Waspadai Krisis Properti China, Bagaimana Pasar Hari Ini?

Untuk perdagangan hari ini, pelaku pasar perlu mencermati beberapa sentimen, di mana yang pertama adalah keputusan DPR AS untuk meloloskan Rancangan Undang-undang (RUU) Infrastruktur.
Salah satu isi aturan tersebut adalah persyaratan pelaporan pajak mata uang kripto. Hal ini jelas menjadi sentimen negatif untuk pasar token kripto.
Sebagai informasi, Dewan Perwakilan Rakyat AS (US House of Representatives) sepakat untuk meloloskan RUU infrastruktur bipartisan yang berisi persyaratan pelaporan pajak mata uang kripto yang oleh beberapa kalangan, khususnya pecinta kripto dianggap sebagai langkah kontroversial.
DPR AS mendukung RUU tersebut dengan setidaknya 218 setuju pada Jumat malam, memuluskan salah satu prioritas utama bagi pemerintahan Presiden AS Joe Biden.
Senat awalnya meloloskan RUU tersebut pada bulan Agustus setelah anggota parlemen menolak segala upaya untuk mengubah ketentuan terkait kripto.
RUU tersebut akan memberikan dana US$ 550 miliar atau setara dengan Rp 7.865 triliun (kurs Rp 14.300/US$) untuk investasi federal baru dalam infrastruktur Amerika selama 5 tahun, menyentuh segala aspek mulai dari jembatan dan jalan hingga sistem broadband, air, dan energi.
Selain itu pelaku pasar juga masih perlu mencermati perkembangan kasus gagal bayar (default) surat utang emiten properti di China.
Otoritas Bursa setempat memutuskan untuk menghentikan perdagangan saham developer properti, Kaisa Holdings akibat gagal bayarnya kupon obligasi ke investor lokal.
Berdasarkan catatan Reuters, Kaisa memiliki utang sebesar US$ 3,2 miliar yang akan jatuh tempo dalam 12 bulan mendatang.
Sementara itu dalam waktu dekat Kaisa memiliki utang senilai US$ 400 juta yang jatuh tempo pada 7 Desember nanti. Ditambah lagi Kaisa juga memiliki kewajiban untuk membayar kupon senilai US$ 59 juta pada pekan depan tepatnya pada 11 November 2021.
Dari pasar komoditas, harga energi seperti minyak, batu bara dan gas alam naik cukup signifikan di akhir perdagangan minggu ini. Penyebabnya masih sama, kecemasan investor akan supply and demand gap di pasar yang belum mereda.
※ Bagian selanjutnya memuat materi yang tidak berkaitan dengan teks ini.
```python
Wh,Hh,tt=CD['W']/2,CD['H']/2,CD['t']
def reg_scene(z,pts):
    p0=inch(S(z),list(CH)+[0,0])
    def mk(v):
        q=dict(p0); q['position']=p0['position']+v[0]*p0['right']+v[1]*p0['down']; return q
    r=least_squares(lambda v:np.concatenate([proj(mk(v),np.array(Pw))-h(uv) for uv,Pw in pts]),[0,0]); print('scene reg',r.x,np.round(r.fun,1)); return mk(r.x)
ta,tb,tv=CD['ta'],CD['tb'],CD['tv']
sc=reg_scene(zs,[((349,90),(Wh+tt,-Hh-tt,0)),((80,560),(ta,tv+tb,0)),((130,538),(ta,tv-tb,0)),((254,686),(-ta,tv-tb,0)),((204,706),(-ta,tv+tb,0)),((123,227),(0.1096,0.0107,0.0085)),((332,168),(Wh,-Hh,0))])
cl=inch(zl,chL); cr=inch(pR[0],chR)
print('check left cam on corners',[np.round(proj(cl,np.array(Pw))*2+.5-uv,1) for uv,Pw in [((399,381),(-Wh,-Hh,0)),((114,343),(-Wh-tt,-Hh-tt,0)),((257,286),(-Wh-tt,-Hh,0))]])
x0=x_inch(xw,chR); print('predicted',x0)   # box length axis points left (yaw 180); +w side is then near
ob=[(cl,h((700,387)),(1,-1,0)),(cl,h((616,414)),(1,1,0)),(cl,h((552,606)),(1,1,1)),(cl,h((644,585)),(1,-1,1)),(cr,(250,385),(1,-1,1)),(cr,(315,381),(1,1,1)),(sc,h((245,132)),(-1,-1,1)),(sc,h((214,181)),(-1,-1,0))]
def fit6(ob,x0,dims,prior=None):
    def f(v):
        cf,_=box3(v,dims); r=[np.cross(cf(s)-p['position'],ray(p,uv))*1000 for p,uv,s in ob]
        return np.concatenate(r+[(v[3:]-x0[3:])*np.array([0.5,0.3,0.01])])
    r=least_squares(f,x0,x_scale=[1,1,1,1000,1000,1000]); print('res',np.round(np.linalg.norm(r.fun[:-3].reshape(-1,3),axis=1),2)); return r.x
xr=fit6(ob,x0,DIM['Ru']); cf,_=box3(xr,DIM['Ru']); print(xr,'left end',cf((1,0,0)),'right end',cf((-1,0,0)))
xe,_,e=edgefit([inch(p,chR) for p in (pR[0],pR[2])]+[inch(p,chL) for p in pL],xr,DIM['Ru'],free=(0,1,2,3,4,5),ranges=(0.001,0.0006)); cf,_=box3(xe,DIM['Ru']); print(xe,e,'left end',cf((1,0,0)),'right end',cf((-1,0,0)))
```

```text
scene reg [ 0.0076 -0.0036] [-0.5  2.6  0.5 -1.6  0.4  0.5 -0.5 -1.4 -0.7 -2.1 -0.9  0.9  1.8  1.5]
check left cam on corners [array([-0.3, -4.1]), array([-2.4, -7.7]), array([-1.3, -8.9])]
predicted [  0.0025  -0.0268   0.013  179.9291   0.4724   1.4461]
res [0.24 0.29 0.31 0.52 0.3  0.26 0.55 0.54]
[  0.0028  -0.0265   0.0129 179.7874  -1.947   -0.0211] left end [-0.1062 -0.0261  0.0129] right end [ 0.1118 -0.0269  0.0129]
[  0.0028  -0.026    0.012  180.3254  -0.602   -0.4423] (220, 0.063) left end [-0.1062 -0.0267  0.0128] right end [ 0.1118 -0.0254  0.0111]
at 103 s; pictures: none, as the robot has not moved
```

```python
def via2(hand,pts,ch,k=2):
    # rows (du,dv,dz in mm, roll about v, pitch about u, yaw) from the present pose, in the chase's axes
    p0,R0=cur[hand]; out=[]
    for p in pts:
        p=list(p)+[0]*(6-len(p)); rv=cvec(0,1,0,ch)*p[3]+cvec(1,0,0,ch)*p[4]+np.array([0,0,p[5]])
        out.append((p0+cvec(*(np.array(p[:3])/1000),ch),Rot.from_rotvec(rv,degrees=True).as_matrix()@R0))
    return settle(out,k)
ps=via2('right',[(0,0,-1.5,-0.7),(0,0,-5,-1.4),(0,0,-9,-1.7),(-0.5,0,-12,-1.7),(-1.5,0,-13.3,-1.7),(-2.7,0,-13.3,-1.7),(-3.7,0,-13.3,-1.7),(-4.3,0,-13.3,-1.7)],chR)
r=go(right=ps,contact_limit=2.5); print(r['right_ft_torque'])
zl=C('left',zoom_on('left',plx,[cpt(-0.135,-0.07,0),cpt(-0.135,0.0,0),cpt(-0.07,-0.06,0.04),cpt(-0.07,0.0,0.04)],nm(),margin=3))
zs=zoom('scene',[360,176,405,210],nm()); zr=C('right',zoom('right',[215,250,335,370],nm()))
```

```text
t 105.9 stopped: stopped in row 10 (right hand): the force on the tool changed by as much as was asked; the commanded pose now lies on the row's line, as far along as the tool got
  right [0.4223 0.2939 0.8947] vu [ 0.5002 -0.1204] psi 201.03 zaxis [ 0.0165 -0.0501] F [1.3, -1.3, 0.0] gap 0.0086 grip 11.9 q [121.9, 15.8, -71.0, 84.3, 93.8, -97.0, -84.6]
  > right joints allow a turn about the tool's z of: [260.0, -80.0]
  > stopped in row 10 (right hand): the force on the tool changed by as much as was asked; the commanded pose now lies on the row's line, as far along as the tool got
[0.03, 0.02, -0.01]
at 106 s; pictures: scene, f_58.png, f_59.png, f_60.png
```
Harga komoditas terutama yang masih tetap tinggi dikhawatirkan bakal memicu inflasi akan tetap berada di atas level sasaran target bank sentral hingga 2022.
Dalam jangka pendek, kenaikan harga komoditas terutama batu bara yang melesat 10% lebih sepekan dapat membuat harga saham-saham emiten tambang batu hitam dalam negeri mendapatkan tenaga untuk menguat.
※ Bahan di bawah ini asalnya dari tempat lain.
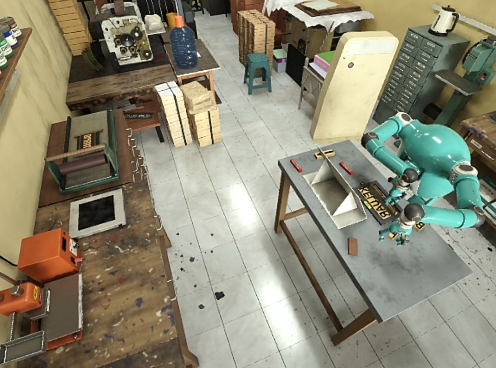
Namun untuk jangka yang lebih panjang ketakutan akan setan inflasi bisa memicu reli harga emas. Harga emas kembali melesat 1% lebih pekan ini dan menyentuh level US$ 1.816/troy ons.
Adanya antisipasi inflasi tinggi turut direspons pelaku pasar. Berdasarkan data Commodity Futures Trading Commission (CFTC), posisi net long (beli bersih) trader untuk kontrak berjangka COMEX naik signifikan di bulan Oktober mencapai 701 ton dibandingkan dengan 537 ton di akhir September.
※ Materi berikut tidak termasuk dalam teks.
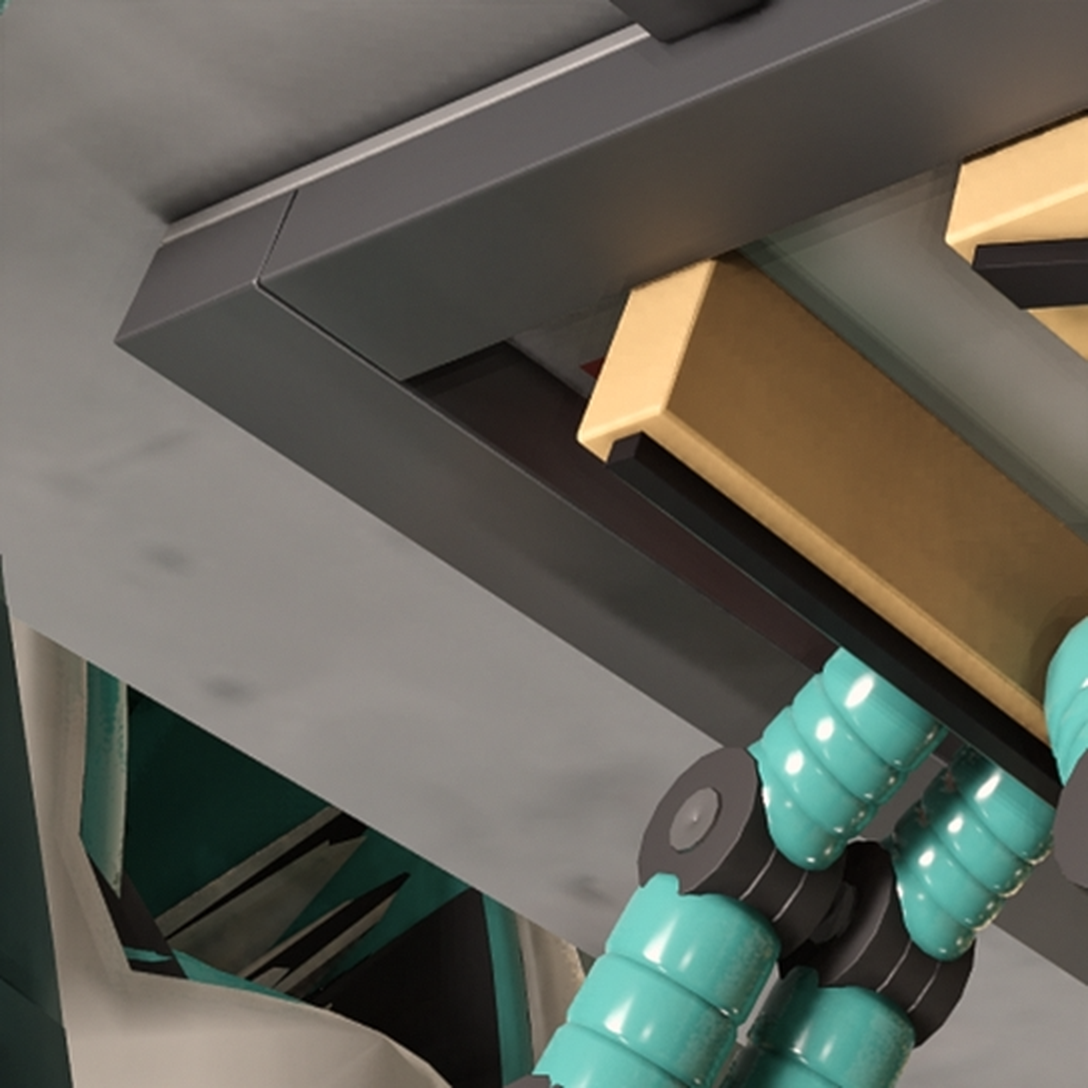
Terakhir, faktor yang perlu diperhitungkan investor adalah perkembangan pandemi. Di dalam negeri kondisi pandemi terus membaik. Tren kasus infeksi harian konsisten di bawah angka 1.000 dan di minggu ini saja tambahan kasus baru turun 5,4%.
Namun di negara Eropa, kenaikan kasus infeksi Covid-19 kembali terjadi. Reuters melaporkan bahwa kasus infeksi Covid-19 di Eropa naik 6% secara mingguan di awal November.
Di Benua Biru setidaknya ada tambahan 1,8 juta kasus baru. Pada saat yang sama angka kematian juga meningkat 12% secara mingguan.
Meskipun ketakutan akan inflasi dan bahkan stagflasi masih menghantui pasar, harga saham dan obligasi pemerintah AS masih lanjut naik. Di akhir perdagangan Jumat (5/11), tiga indeks saham Paman Sam kompak menguat lebih dari 0,2%.